Clarín

Andanzas y lealtades con un viejo auto

- Hernán Firpo hfirpo@clarin.com

A falta de mascota, acaricio mi Corsita Classic. Pasamos un montón de cosas juntos, pero ahora me acuerdo del choque en la Juan B. Justo y de la vez que lo quisieron comprar a un precio vil. Nos conocemos desde 2007. Nunca fuimos más allá de la Costa Atlántica y normalment­e me lleva y me trae de la cancha de Vélez. Siempre que llegamos a algún lugar se lo retribuyo con un impercepti­ble mimo en el volante. La vez que chocamos fue culpa mía y la reacción de los demás me pareció cruel: “Sacátelo de encima”, sugerían. La cara -la trompa- le había quedado aplastada, pero nos fuimos recuperand­o con repuestos similares a los originales. Le quedaron algunos magullones. Los golpes de la vida le dan estilo rústico y no quiere que le toque cicatrices que, a esta altura, parecen de fábrica. Corsita es mi única propiedad. Digo “mi auto”. Ni mis hijos ni mi mujer.
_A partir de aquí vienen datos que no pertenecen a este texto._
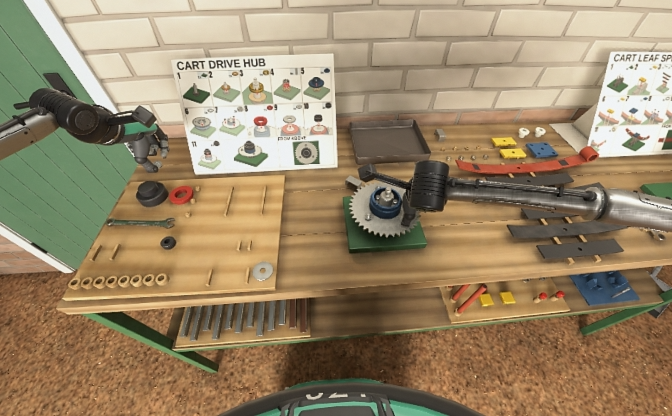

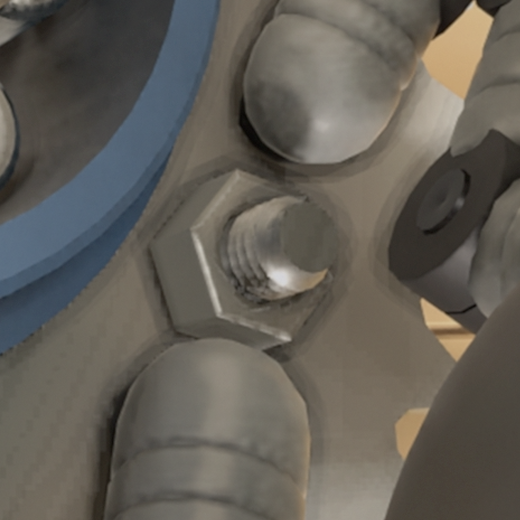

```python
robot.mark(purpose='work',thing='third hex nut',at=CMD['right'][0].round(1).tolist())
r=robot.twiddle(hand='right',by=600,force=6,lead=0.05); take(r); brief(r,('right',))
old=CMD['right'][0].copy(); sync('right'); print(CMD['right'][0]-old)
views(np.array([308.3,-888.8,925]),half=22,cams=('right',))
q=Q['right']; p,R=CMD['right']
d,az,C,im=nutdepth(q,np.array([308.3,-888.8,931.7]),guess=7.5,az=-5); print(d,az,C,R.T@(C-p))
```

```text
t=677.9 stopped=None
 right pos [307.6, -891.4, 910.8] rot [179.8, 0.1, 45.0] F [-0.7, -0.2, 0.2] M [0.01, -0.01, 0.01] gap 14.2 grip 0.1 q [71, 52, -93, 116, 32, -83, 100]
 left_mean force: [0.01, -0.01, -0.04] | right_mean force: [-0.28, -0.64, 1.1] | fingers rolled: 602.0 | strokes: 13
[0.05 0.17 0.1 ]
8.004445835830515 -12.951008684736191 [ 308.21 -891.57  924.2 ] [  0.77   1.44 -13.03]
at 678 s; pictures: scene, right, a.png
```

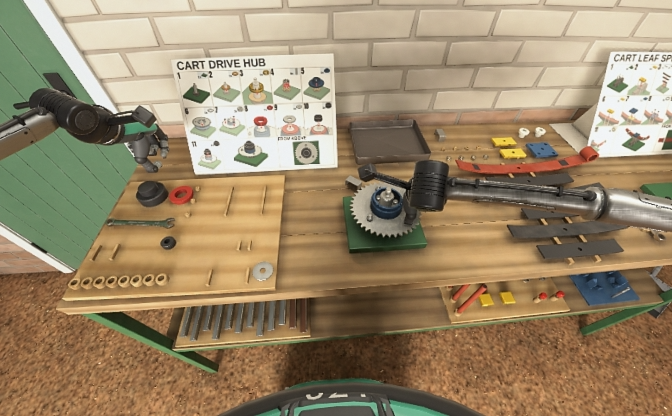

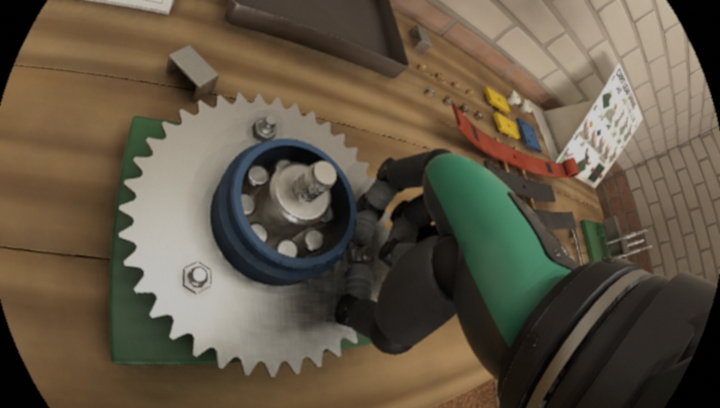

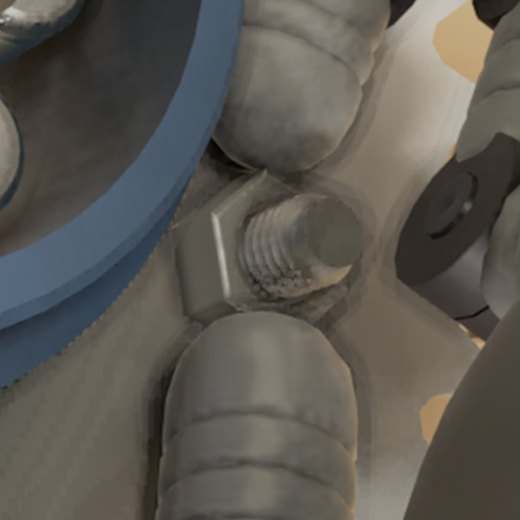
De Serrat le gusta esa canción que dice “pero ella es más verdad que el pan y la tierra” (“Ella”, por la carrocería será). Sin testigos a la vista puedo llegar a besarle el capó. Cuando cuento que beso a mi auto en la boca, alguna gente me mira raro pero no me importa porque sé que no es una debilidad. El me devuelve el cariño y la lealtad sin dejarme tirado por ahí. Le pongo rigurosos 300 pesos de súper por semana y cada vez pasamos menos tiempo juntos. Sabe que corre el riesgo de convertirs­e en un auto dominguero. Se llama Ricardo. Es un lindo nombre para un modelo Classic. A veces vemos a un mecánico que lo conoce bien: “¿Qué le pasa a Ricardo?”, pregunta con fingida inquietud. Como nunca tiene nada serio, más que el médico de cabecera, yo pienso que el mecánico es su psicólogo.